Effects of Photons Irradiation on (18)F-FET and (18)F-DOPA Uptake by T98G Glioblastoma Cells

The differential diagnosis between brain tumors recurrence and early neuroinflammation or late radionecrosis is still an unsolved problem. The new emerging magnetic resonance imaging, computed tomography, and positron emission tomography diagnostic modalities still lack sufficient accuracy. In the last years, a great effort has been made to develop radiotracers able to detect specific altered metabolic pathways or tumor receptor markers. Our research project aims to evaluate irradiation effects on radiopharmaceutical uptake and compare the kinetic of the fluorinate tracers.

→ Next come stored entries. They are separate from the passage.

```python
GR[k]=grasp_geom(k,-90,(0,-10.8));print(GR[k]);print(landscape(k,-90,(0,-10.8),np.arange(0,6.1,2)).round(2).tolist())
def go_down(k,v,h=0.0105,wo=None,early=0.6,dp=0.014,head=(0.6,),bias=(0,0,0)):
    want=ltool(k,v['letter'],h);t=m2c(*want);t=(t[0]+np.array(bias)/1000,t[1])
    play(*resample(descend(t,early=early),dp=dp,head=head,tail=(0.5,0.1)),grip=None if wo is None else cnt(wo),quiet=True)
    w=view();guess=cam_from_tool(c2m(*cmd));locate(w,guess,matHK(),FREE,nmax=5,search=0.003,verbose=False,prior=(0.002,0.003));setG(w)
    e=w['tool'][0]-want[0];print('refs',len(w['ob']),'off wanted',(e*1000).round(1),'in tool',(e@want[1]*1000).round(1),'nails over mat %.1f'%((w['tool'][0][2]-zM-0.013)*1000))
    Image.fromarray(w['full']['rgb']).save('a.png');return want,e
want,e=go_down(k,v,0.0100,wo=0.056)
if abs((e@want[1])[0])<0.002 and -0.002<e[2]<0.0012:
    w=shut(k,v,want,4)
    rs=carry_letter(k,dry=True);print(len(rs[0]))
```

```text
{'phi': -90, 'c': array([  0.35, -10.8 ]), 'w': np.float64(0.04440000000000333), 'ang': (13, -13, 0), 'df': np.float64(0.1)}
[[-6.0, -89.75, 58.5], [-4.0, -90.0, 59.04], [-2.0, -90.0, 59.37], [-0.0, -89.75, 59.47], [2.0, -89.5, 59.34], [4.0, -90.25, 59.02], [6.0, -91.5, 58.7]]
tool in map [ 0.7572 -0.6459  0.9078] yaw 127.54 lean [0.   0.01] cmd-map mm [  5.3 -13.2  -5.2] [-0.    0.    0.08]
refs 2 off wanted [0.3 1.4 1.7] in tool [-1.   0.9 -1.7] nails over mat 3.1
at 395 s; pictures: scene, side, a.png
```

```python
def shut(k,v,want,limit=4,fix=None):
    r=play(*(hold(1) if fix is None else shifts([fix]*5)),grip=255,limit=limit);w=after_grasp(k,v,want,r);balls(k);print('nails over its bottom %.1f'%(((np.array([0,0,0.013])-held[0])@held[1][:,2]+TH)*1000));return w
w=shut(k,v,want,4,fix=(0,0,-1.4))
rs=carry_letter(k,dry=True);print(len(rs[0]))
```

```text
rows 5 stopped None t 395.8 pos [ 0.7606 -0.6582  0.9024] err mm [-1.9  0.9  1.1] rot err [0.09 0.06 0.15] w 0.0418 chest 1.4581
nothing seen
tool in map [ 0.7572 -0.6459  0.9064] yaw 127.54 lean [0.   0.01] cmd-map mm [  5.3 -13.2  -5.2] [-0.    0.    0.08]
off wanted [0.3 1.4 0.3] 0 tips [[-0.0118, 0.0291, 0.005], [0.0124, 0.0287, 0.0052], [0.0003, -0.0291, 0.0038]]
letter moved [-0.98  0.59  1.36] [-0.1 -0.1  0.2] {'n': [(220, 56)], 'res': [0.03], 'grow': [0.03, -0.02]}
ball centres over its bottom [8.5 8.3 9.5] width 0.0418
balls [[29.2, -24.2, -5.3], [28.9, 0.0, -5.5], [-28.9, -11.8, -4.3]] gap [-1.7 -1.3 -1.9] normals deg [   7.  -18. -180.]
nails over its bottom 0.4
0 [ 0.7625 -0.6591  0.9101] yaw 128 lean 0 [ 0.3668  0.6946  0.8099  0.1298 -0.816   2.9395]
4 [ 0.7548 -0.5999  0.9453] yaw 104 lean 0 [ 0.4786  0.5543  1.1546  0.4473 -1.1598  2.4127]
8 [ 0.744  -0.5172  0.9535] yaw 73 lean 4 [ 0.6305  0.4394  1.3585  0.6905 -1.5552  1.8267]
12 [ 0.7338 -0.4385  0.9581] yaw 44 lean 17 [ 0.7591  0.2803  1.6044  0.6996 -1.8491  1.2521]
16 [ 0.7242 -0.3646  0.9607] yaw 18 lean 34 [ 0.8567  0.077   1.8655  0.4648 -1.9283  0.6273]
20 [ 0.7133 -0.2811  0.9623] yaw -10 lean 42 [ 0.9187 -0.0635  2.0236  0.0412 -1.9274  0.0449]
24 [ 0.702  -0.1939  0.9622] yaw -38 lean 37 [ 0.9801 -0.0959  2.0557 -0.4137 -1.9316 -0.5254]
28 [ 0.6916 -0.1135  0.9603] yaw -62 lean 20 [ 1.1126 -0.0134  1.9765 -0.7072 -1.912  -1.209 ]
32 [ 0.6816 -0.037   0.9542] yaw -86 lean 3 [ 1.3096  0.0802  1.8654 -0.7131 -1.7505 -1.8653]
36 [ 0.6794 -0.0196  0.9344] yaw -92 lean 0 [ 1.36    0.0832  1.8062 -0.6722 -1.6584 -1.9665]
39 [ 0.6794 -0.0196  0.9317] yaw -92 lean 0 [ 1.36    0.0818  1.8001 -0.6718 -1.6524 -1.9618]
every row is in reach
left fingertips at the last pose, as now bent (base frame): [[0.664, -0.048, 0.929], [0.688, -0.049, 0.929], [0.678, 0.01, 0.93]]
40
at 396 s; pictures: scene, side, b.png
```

T98G glioblastoma cells were irradiated at doses of 2, 10, and 20 Gy with photons, and (18)F-DOPA and (18)F-FET tracer uptake was evaluated. Activity and cell viability at different incubation times were measured. (18)F-FET and (18)F-DOPA are accumulated via the LAT-1 transporter, but (18)F-DOPA is further incorporated, whereas (18)F-FET is not metabolized. Therefore, time-activity curves (TACs) tend to plateau with (18)F-DOPA and to a rapid washout with (18)F-FET. After irradiation, (18)F-DOPA TAC resembles the (18)F-FET pattern. (18)F-DOPA activity peak we observed at 20 min might be fictitious, because earlier time points have not been evaluated, and a higher activity peak before 20 min cannot be excluded. In addition, the activity retained in the irradiated cells remains higher in comparison to the sham ones at all time points investigated. This aspect is similar in the (18)F-FET TAC but less evident. Therefore, we can hypothesize the presence of a second intracellular compartment in addition to the amino acidic pool one governed by LAT-1, which could explain the progressive accumulation of (18)F-DOPA in unirradiated cells.